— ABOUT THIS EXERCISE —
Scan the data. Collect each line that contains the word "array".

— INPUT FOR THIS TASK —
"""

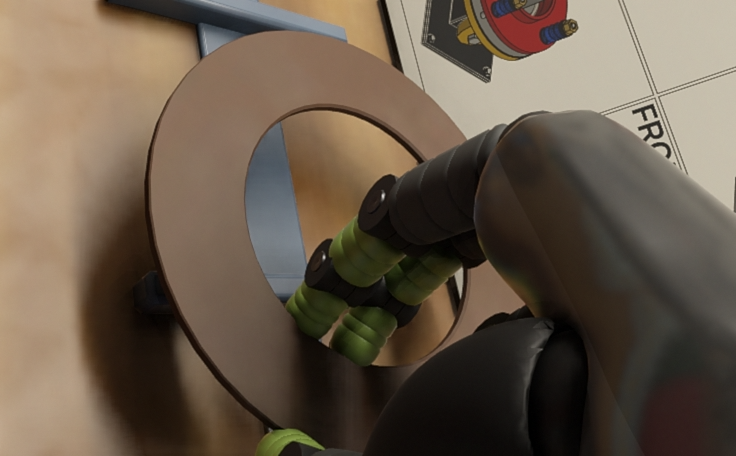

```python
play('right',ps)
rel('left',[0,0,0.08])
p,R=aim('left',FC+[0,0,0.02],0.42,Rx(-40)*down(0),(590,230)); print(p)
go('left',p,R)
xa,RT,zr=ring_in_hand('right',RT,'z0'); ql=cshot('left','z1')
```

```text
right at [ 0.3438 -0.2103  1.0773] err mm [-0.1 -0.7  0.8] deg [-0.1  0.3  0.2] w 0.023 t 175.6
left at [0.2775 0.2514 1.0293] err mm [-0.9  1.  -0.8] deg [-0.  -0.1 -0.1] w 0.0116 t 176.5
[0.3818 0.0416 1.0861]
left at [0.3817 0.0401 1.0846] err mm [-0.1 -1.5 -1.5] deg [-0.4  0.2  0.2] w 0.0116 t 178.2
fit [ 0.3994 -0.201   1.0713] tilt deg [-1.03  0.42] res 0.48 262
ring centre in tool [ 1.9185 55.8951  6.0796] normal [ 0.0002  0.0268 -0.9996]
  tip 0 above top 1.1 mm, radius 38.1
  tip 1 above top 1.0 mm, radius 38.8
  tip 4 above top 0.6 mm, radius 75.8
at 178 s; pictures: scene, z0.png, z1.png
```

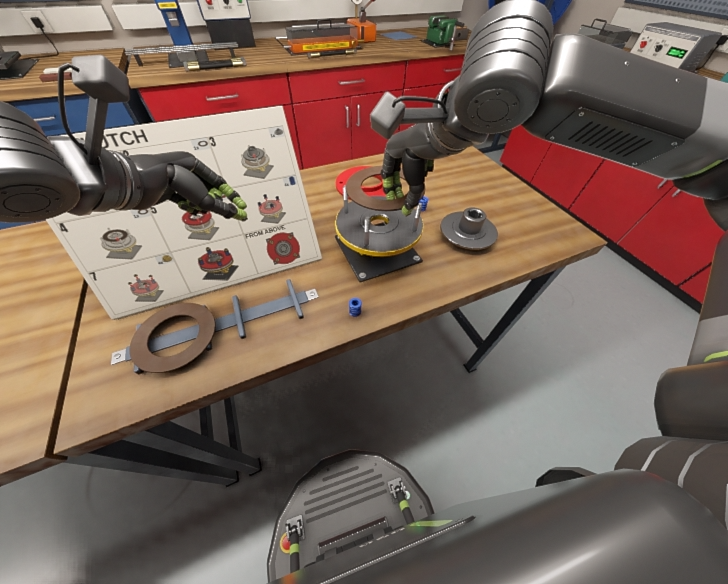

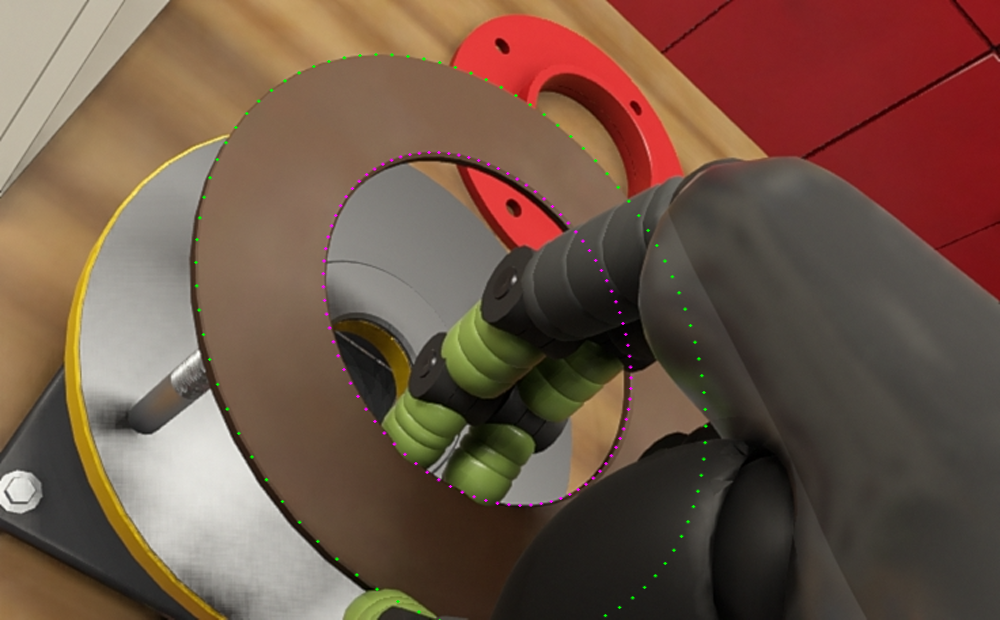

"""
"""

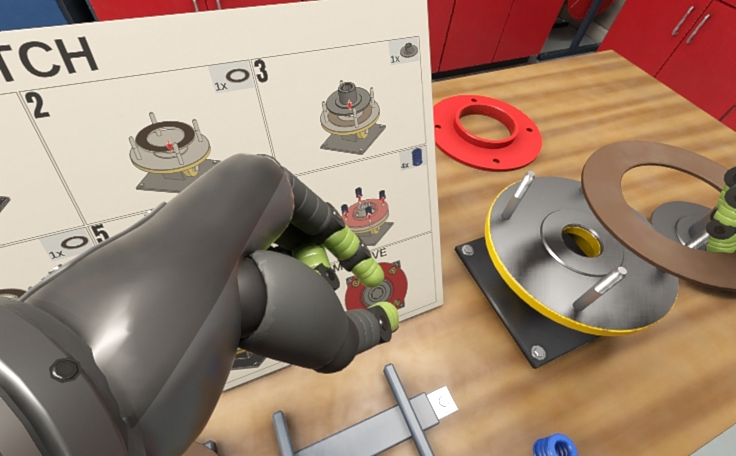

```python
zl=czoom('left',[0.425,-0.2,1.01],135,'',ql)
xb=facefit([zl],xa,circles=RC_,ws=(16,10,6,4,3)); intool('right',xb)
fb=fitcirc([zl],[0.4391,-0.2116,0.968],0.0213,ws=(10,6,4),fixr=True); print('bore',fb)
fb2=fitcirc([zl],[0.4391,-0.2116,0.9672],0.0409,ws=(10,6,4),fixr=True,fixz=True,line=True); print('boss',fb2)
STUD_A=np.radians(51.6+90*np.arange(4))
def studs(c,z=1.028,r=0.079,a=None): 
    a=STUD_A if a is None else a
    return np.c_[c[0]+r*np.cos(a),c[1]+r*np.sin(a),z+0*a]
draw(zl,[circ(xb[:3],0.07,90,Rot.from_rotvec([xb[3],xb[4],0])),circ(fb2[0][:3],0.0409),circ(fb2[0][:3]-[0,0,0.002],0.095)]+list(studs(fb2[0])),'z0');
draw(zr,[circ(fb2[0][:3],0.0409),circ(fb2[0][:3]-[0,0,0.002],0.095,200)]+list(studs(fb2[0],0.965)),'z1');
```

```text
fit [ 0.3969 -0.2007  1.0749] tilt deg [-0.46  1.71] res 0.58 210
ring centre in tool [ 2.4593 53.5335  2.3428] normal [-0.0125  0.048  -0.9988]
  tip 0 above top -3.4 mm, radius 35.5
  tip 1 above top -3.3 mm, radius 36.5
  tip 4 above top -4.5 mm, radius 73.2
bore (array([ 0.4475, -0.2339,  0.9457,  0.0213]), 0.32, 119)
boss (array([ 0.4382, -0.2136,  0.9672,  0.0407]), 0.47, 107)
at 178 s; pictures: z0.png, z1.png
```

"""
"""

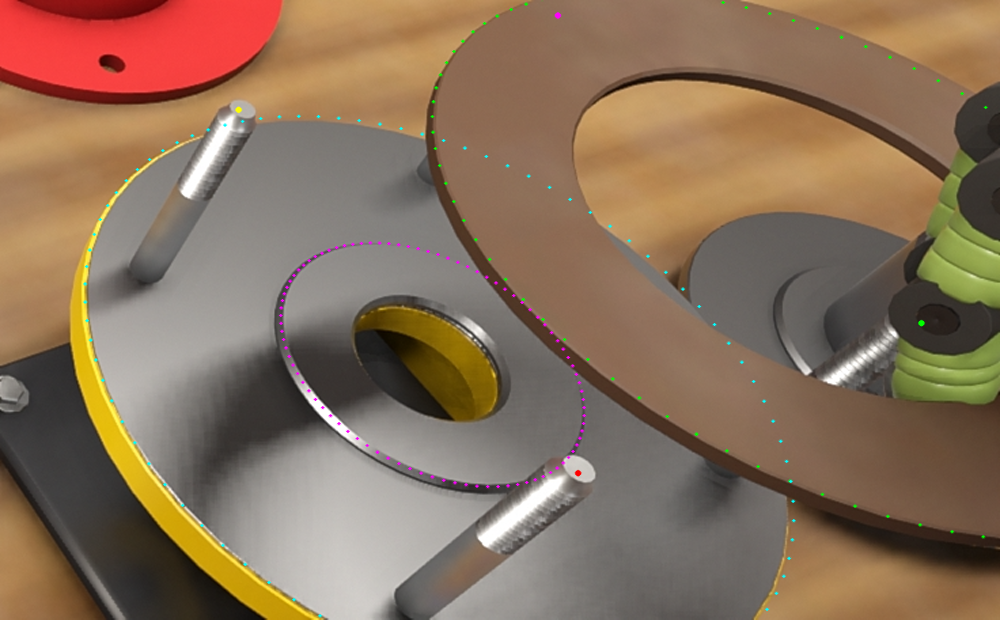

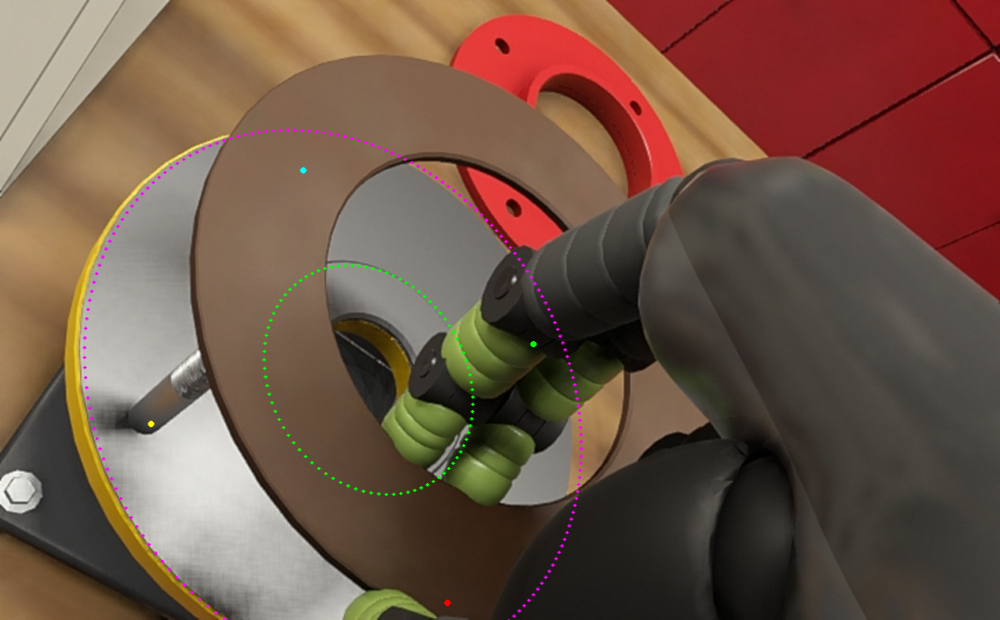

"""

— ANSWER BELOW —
bore (array([ 0.4475, -0.2339,  0.9457,  0.0213]), 0.32, 119)
boss (array([ 0.4382, -0.2136,  0.9672,  0.0407]), 0.47, 107)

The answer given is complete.